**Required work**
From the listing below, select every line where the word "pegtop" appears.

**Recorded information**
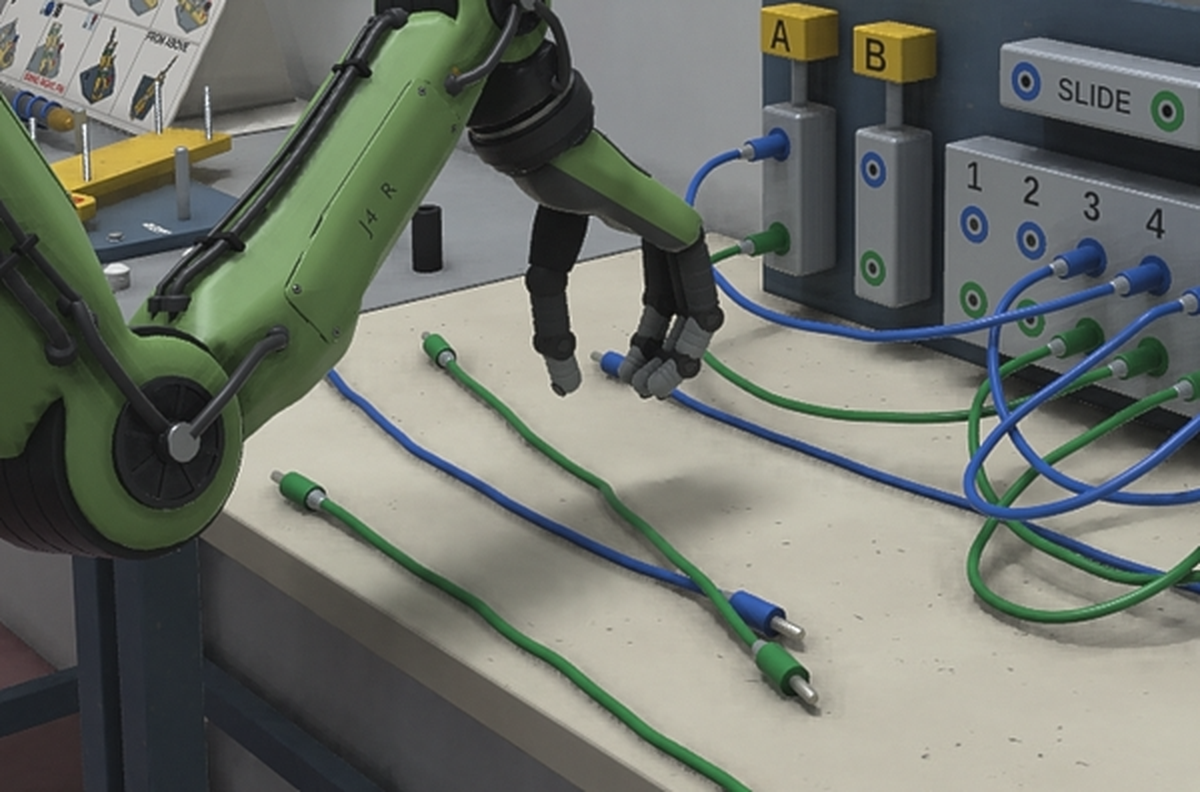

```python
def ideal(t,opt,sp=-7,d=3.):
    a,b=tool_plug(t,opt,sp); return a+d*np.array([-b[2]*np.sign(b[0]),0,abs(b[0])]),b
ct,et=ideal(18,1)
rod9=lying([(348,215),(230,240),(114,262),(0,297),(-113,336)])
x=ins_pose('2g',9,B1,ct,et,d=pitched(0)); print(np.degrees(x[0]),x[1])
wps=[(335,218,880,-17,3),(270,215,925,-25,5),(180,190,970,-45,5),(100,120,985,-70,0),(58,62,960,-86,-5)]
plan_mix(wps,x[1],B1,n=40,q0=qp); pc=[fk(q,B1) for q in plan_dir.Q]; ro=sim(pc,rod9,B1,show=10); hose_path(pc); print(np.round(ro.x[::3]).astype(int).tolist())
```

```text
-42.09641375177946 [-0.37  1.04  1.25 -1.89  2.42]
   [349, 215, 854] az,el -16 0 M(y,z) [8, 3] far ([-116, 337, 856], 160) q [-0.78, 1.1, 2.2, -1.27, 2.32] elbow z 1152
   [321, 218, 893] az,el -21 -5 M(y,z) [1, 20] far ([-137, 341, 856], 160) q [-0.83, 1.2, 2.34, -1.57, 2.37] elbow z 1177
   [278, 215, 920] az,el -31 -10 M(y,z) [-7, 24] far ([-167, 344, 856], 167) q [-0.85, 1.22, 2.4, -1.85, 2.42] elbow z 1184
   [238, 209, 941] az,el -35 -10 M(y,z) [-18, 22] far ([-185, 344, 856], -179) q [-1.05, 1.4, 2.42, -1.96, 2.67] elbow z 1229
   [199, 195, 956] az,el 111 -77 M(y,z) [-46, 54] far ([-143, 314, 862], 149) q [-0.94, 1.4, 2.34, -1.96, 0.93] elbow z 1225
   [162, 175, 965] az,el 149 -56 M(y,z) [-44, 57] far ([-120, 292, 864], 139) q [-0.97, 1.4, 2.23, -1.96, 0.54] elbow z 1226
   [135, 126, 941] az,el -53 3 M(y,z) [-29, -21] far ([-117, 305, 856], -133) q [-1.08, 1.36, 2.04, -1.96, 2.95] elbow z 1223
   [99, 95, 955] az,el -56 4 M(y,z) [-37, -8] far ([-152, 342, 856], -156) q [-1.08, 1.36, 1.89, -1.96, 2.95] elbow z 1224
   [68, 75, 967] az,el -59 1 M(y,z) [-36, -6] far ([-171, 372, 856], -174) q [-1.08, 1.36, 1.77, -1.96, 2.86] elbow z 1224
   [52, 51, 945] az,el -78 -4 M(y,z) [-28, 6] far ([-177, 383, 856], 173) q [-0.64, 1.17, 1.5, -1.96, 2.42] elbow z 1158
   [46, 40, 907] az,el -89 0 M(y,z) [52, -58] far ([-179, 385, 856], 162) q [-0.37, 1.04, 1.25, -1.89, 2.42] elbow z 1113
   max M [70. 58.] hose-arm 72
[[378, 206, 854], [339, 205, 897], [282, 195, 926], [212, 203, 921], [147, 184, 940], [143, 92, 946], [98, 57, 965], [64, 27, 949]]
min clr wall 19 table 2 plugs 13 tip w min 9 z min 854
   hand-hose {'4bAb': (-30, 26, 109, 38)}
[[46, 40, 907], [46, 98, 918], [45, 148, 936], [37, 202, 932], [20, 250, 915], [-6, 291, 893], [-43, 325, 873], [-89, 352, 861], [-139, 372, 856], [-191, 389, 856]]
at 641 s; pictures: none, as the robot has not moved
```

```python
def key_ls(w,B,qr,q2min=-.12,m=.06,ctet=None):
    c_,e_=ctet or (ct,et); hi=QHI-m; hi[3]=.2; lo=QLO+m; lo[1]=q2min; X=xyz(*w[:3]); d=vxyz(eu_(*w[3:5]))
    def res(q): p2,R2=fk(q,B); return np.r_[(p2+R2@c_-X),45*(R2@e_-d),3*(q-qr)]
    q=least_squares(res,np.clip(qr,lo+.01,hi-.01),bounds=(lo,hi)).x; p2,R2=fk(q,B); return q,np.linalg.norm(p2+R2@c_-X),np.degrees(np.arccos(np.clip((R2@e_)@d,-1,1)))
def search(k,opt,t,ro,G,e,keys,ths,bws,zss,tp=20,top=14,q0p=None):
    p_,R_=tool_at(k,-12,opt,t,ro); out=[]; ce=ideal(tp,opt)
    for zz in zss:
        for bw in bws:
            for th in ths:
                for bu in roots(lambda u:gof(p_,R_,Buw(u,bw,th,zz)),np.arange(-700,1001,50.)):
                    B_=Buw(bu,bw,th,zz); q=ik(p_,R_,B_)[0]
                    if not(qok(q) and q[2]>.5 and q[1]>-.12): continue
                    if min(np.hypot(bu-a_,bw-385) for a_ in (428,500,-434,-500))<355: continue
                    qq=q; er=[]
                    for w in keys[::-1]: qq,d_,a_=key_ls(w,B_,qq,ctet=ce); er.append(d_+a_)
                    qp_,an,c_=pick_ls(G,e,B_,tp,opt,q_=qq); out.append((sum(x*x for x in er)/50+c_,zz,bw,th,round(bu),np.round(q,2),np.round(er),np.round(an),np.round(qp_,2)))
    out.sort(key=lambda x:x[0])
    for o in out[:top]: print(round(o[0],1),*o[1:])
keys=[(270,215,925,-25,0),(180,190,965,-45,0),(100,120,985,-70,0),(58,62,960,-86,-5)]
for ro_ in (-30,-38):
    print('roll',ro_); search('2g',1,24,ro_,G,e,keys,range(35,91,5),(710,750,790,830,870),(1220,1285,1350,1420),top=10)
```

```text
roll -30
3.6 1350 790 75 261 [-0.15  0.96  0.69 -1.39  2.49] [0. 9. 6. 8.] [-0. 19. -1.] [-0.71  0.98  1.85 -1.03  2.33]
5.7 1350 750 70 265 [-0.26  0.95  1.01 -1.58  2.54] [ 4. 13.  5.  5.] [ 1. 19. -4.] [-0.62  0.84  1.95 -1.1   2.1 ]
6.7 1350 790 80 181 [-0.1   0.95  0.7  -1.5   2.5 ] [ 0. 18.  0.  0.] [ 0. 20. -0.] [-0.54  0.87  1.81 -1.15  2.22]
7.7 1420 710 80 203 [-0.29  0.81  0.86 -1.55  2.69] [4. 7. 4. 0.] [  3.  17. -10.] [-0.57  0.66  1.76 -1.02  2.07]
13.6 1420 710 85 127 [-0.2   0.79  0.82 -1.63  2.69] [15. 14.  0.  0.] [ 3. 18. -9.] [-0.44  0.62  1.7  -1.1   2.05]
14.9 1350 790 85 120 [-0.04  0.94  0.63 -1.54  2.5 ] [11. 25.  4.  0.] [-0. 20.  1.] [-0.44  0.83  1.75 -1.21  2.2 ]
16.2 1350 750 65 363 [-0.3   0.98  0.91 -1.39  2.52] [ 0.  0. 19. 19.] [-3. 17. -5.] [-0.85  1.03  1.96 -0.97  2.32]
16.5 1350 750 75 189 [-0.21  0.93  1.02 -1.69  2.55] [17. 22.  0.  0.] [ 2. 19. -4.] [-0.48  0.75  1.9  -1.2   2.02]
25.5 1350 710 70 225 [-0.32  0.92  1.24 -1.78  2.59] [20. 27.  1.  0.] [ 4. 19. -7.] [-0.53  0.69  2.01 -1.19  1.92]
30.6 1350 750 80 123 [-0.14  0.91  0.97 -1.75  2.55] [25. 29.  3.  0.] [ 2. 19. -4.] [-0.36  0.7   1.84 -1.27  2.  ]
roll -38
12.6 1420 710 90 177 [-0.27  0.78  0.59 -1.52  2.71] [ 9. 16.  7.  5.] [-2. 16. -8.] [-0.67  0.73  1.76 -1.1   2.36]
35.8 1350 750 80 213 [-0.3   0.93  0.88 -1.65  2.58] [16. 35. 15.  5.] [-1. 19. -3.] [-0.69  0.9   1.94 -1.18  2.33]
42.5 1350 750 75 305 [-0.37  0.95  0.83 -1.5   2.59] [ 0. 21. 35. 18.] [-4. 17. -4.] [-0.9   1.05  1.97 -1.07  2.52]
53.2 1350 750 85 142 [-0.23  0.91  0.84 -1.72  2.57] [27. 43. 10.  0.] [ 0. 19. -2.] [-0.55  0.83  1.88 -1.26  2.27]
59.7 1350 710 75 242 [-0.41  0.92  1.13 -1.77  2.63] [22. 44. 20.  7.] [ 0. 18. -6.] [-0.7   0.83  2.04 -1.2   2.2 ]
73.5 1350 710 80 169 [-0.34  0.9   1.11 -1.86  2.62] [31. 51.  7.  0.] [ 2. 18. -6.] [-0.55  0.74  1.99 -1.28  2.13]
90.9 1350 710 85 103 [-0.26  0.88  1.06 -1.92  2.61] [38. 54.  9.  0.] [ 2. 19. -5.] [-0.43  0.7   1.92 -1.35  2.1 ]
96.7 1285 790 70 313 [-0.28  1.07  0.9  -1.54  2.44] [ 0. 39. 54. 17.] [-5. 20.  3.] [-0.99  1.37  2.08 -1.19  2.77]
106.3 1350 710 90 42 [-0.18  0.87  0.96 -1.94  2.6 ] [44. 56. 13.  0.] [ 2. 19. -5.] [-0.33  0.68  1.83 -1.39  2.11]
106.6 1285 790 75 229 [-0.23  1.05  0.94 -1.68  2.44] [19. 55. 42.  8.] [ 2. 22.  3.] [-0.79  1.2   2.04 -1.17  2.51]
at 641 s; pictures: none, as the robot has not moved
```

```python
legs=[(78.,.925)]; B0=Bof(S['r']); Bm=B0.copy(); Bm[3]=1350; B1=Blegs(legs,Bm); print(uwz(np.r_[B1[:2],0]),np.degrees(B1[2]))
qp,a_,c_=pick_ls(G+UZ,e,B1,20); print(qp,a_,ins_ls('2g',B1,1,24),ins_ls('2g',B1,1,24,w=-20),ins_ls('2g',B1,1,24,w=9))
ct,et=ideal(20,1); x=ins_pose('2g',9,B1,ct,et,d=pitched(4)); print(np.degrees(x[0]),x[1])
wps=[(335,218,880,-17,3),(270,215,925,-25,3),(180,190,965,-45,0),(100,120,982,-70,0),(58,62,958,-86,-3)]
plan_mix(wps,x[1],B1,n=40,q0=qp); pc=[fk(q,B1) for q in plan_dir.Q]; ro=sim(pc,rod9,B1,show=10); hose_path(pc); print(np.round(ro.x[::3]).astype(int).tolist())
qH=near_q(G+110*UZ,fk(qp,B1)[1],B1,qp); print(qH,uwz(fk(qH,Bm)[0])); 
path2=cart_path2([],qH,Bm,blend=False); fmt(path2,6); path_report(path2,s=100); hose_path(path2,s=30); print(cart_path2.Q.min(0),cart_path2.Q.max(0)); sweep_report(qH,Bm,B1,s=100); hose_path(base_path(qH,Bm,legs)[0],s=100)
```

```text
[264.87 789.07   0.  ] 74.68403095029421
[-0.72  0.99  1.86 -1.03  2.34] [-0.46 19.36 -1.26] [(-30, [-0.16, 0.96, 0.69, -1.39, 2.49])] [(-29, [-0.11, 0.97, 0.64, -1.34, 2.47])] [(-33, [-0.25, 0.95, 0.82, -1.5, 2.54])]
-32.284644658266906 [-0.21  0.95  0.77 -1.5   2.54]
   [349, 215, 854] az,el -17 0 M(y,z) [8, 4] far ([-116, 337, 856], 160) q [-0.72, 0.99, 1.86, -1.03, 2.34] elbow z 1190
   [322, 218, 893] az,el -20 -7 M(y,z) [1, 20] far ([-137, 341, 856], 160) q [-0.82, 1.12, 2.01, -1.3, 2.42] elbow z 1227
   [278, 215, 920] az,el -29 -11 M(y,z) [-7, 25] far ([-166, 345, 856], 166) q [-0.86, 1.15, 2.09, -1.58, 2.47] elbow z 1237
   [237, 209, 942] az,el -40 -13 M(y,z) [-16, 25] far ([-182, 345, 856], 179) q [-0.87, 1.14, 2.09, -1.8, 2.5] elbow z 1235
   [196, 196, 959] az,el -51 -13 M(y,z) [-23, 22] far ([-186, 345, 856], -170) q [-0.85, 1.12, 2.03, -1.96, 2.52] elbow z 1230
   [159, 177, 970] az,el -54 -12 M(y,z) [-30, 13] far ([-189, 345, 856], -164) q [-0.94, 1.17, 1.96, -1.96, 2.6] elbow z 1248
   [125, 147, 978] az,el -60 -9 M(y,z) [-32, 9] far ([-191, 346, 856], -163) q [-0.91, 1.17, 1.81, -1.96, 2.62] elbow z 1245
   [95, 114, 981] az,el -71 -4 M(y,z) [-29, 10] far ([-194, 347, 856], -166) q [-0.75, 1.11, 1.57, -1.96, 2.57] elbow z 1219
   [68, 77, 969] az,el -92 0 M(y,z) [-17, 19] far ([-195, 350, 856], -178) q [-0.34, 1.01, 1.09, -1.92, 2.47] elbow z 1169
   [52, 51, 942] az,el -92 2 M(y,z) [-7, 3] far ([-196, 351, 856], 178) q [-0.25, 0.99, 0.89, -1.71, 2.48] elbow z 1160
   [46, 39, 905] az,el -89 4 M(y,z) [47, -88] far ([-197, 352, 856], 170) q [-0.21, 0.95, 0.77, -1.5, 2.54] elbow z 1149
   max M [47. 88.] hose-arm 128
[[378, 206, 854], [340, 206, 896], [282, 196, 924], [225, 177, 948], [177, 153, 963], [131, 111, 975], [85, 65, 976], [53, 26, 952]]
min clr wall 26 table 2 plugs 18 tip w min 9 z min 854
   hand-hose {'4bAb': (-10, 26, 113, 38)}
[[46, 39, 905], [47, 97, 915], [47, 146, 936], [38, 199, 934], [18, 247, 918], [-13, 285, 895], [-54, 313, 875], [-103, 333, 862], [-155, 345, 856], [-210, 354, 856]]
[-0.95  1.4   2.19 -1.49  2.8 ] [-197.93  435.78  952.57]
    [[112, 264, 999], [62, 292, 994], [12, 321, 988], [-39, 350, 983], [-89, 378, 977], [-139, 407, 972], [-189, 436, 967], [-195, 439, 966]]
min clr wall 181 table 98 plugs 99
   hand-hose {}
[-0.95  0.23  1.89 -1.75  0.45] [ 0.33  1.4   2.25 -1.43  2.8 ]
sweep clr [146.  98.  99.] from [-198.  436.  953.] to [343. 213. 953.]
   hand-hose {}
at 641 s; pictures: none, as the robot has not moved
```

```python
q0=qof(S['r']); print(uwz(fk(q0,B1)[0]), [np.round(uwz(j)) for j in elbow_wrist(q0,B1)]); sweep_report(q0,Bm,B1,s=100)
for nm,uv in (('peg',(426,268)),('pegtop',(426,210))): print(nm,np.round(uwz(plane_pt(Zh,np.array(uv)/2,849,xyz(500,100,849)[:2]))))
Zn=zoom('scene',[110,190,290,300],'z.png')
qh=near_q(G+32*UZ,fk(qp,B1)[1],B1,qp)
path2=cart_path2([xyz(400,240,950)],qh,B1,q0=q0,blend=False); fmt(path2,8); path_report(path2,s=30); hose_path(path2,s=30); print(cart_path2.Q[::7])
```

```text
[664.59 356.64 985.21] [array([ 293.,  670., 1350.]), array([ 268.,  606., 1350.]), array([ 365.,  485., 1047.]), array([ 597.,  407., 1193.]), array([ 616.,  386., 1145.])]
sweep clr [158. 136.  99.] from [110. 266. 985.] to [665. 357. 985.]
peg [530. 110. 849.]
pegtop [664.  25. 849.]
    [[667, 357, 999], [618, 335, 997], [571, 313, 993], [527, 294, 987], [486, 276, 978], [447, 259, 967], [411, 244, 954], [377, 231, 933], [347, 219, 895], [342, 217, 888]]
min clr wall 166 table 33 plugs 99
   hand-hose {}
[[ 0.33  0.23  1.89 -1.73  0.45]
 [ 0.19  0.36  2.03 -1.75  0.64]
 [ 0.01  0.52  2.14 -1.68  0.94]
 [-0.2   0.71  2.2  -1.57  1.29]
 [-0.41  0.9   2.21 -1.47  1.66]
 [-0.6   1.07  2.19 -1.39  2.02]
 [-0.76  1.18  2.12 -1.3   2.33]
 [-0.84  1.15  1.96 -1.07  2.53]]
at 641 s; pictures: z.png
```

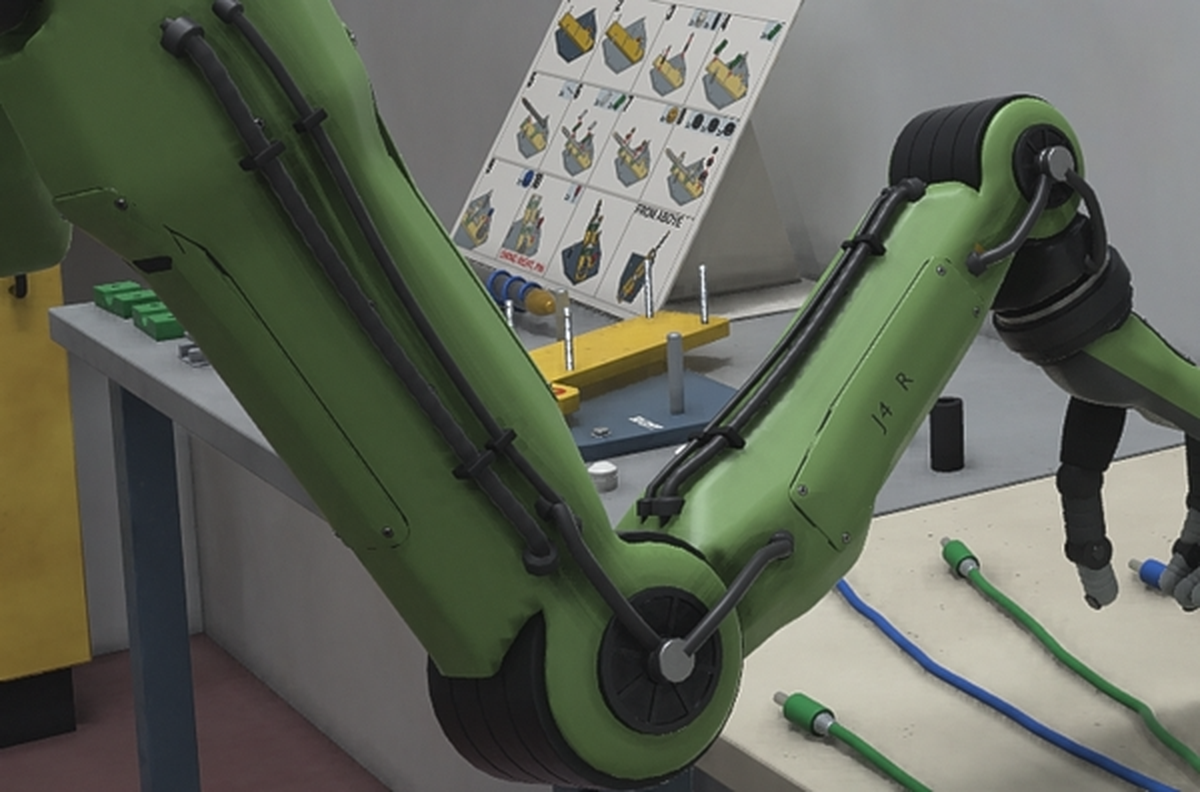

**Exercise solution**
for nm,uv in (('peg',(426,268)),('pegtop',(426,210))): print(nm,np.round(uwz(plane_pt(Zh,np.array(uv)/2,849,xyz(500,100,849)[:2]))))
pegtop [664.  25. 849.]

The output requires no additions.